汚職や不法伐採の嫌疑でサレス環境相(当時)や環境監査機関の長達を告発と報じる4月15日付RBAサイトの記事の一部

 ボルソナロ大統領は2018年の大統領選で当選後、世界の食糧確保のための法定アマゾンの開発を擁護。先住民達を富ませるため、先住民保護区での貴金属類の採掘も容認する発言を繰り返した。これらの発言は当時から批判的な目で見られていたが、19年以降の森林伐採や森林火災の増加や、先住民居住区での金採掘の増加は先住民の人権問題とも絡み、世界中の注目の的だ。
 また、フランスのマクロン大統領とドイツのオラフ・ショルツ首相は共に、環境面でブラジルに対して厳しい姿勢をとると見られている。ブラジルはCOPで積極的な目標を掲げたつもりだったが、ドイツなどがアマゾン基金への資金提供を再開していないのも、法定アマゾンでの伐採や火災の増加が続いているからだ。
 ボルソナロ政権の3年間で不法な形の森林伐採や森林火災、金採掘が増えているのは、大統領の容認発言で環境面での方針が転換され、監視機関が骨抜きにされた結果だ。
 リカルド・サレス前環境相の下では環境問題の国の審議会が政府側の人物中心になり、環境保護区の範囲縮小につながる法案などが審議されたりした上、彼自身が汚職疑惑で退任を余儀なくされた。心ある企業家達は政府に働きかけ、不法な森林伐採、火災、金採掘撲滅を呼びかけているが、環境監視機関への予算削減なども重なった負の影響が止まらない。

伐採や金採掘多発地域の問題

 不法伐採や不法な金採掘が深刻な問題を生じさせている事は、昨年12月6日付伯字サイトで報じられた社会進捗指数(IPS)でみた法定アマゾンの自治体の実態からもうかがわれる。IPSは45の指数を組み合わせた総合評価で、全国平均は63・29だが、法定アマゾン内772市の平均は54・59で、2018年の54・64より低下した。
 45の指数は三つのグループに分かれており、「人間的で基礎的なニーズ」は、乳児死亡率やごみ回収率、殺人発生率などからなる。「よりよい生活のための基礎」は、教育の質、ブロードバンドのインターネットの密度、森林伐採、二酸化炭素排出量に関する情報などを含んでいる。また、「機会」では、都市部の機動性、先住民や女性に対する暴力などのデータが加味される。
 アマゾン人間・環境院(Imazon)のアダルベルト・ヴェリシモ氏によると、森林伐採が盛んな市はIPSが低く、貧困や社会的な進歩の遅れが見られるという。森林伐採は人々の生活を改善せず、破壊するのだ。
 代表例は伐採量で1、2位を争うアルタミラとサンフェリックス・ド・シングーだ。両者のIPSはアマゾン全体の平均を下回る52・95と52・94で、772市中509位と513位だ。
 771位のパカジャーや763位のパウ・ラルコでは森林の劣化や社会的な紛争が起き、762位のジャカレアカンガでは不法な金採掘が行われている。これらの市は全てパラー州にある。

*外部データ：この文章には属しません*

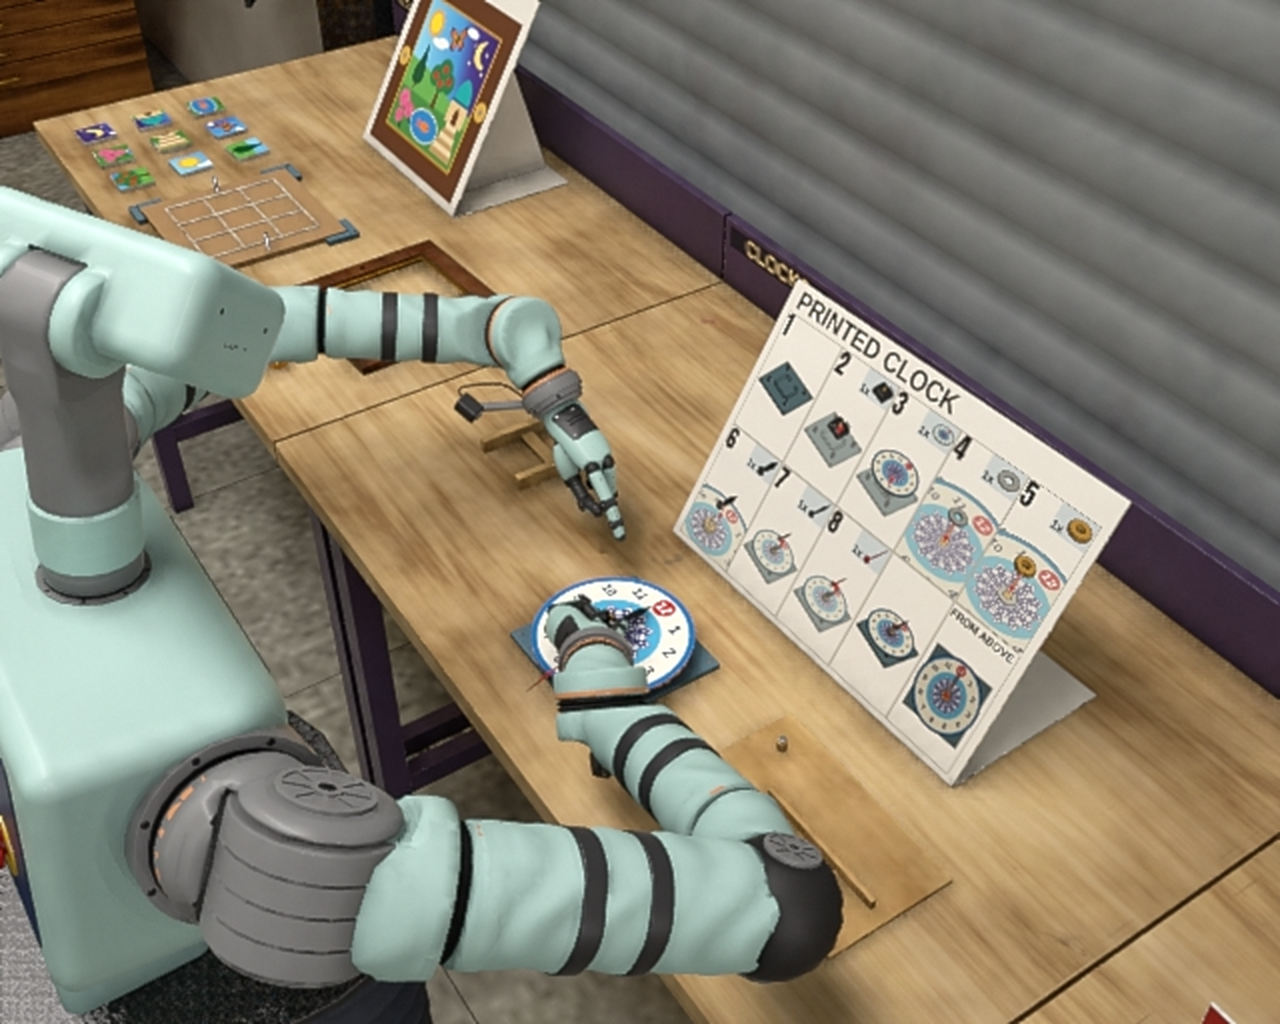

 IPS最良州はマット・グロッソ州の57・94で、逆の対極はパラー州の52・94やロライマ州の52・37だ。市で最良はマット・グロッソ州クイアバーの74・42で、トカンチンス州パルマスの70・23がそれに続く。州都などの大きな市はIPSが比較的高いのだという。世界で最もIPSが高い国はノルウェーの92・63だ。
 社会的な進歩に最も影響を与える指数は、上下水道などの基本的な衛生システムや治安、安全性へのアクセス、高等教育を受けた人達の労働力を引き付け、維持できるかなどに関するものだ。
 アマゾナス州は個人の安全関連の指数が56・25と低い。これは同州内での殺人事件多発が原因だ。上下水道、個人の安全、情報・通信面のアクセス、個人の権利、個人の自由、高等教育へのアクセスの6項目の指数は60以下だ。
 また、近年の同州は環境破壊の震源地で、森林伐採、先住民居住区や環境保護区への侵入、不法な金採掘、公用地に侵入後の土地分割などの違法行為が多発している。
 同州の実態を1970年代の数字と比べると、社会、経済、環境の各面で破壊的な結果が出ている。例えば、2000年のGDPに占める比重は9%なのに、温室効果ガス排出量では52%を占めている。
 他方、ロライマやアクレ、アマパーといった州は国内総生産(GDP)への貢献度が低い。
 大統領が言う、「食糧確保のための森林開発」という説は一見、正しく聞こえるが、焼畑で切り開いた農地や牧草地はやせており、劣化した土地に肥料を入れたりして再生させる方が、経済的で生産性も高まるともいう。
 ヴェリシモ氏は「アマゾナス州の人達の目に見えているものは科学的な分析でも明らか」とし、「森林伐採は補償されないし、社会的状況を改善しない。逆に、不平等、紛争、暴力を悪化させる」と結論付けた。